" Strongly Worded Letters"
What are you prepared to do?
It’s Saturday, February 7th, 2026. It’s cold outside, and my legs and feet are sore from a long day’s work. My marital status is on the rocks, and the sound of my daughter singing in the next room—though full of life—is absolutely terrible. In November, I caught the flu and was hospitalized for three days. Just a month before that, back home in Chicago, I had pneumonia and spent five days in the hospital. The only reason I was even there was to help take care of my mom while she was ill. I haven’t been to church in months, my prayer life has dwindled, and my Bible is collecting dust.
Through all of that turmoil—the sickness, the strain in my marriage, the exhaustion, and the quiet distance I’ve felt from my faith—two things have been constantly playing in my head, or rather, two phrases. The first came in April 2025, when New York Democratic Senator Chuck Schumer spoke about sending the Trump administration “a very strong letter.” The other phrase, which stands in sharp contrast to the first, comes from one of my favorite scenes in one of my favorite movies—but we’ll get to that a little later.
The reason those words—“a very strong letter”—have been ringing in my head for almost a year now is because, to me, they show just how out of touch many of our elected leaders are, with quite a few of them, frankly, overstaying their welcome. This administration has set fire to the barn, and some of the very people we chose to fight those fires are asleep at the wheel of the fire truck. Others seem wide awake back at the station, watching The Andy Griffith Show, under the illusion that we’re still living in those so-called “good and wholesome days.”

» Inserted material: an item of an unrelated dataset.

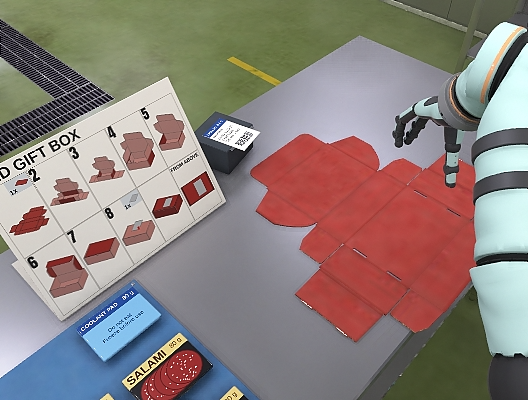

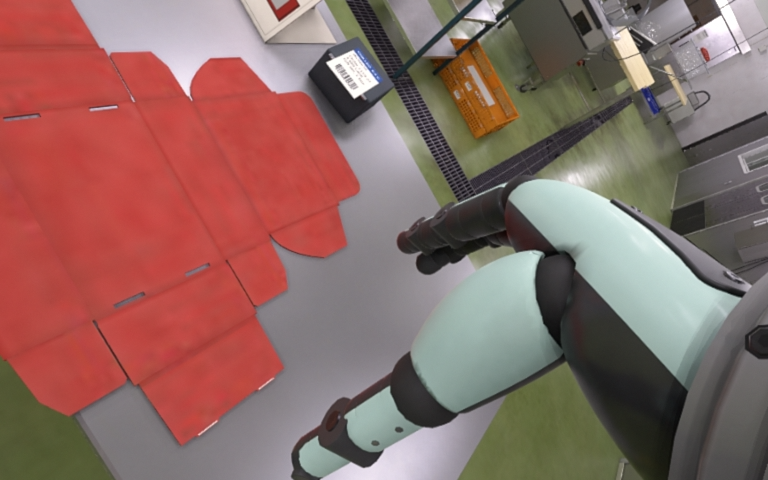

It is a sorrowful thing to witness, day after day. Bringing pepper spray to a gunfight has never won a battle, and it never will. I watch as a handful of Democrats—and even fewer Republicans—make faint attempts to push back, but it reminds me of a line from one of my favorite scenes in one of my favorite films.
Each time I hear our leaders in Congress, or anywhere else, deliver their pale, cautious speeches about resistance, my mind drifts to those unforgettable words spoken by Sean Connery to Kevin Costner in The Untouchables. They echo there, lingering, like a truth too heavy to ignore.
And those words were, “What are you prepared to do?” The film tells the story of the infamous Chicago police squad, the Untouchables, led by Detective Eliot Ness, who dared to take down the world’s most notorious gangster, Alphonse “Scarface” Capone. In one powerful scene, Ness (Kevin Costner) sits in a church, trying to recruit Jim Malone (Sean Connery), a retired but highly respected Chicago police officer.
After Malone asks Ness about his plan to bring down Capone, he quickly realizes—much like I have with our elected officials—that Ness is milquetoast and unprepared for the fight he claims to want. So when Ness explains what he’s willing to do within the law, Malone presses him again, repeating the question: “Then what are you prepared to do?”
Malone was trying to make Ness understand that desperate times demand decisive action. As he put it: “He pulls a knife, you pull a gun. If he sends one of yours to the hospital, you send one of his to the morgue—that’s the Chicago way.”
To me, it’s a proverbial example of how our elected leaders—especially in D.C.—must be willing to confront this administration and its cohorts with real resolve. And if they’re not prepared to do what the moment demands, then they should step aside and make room for those who are.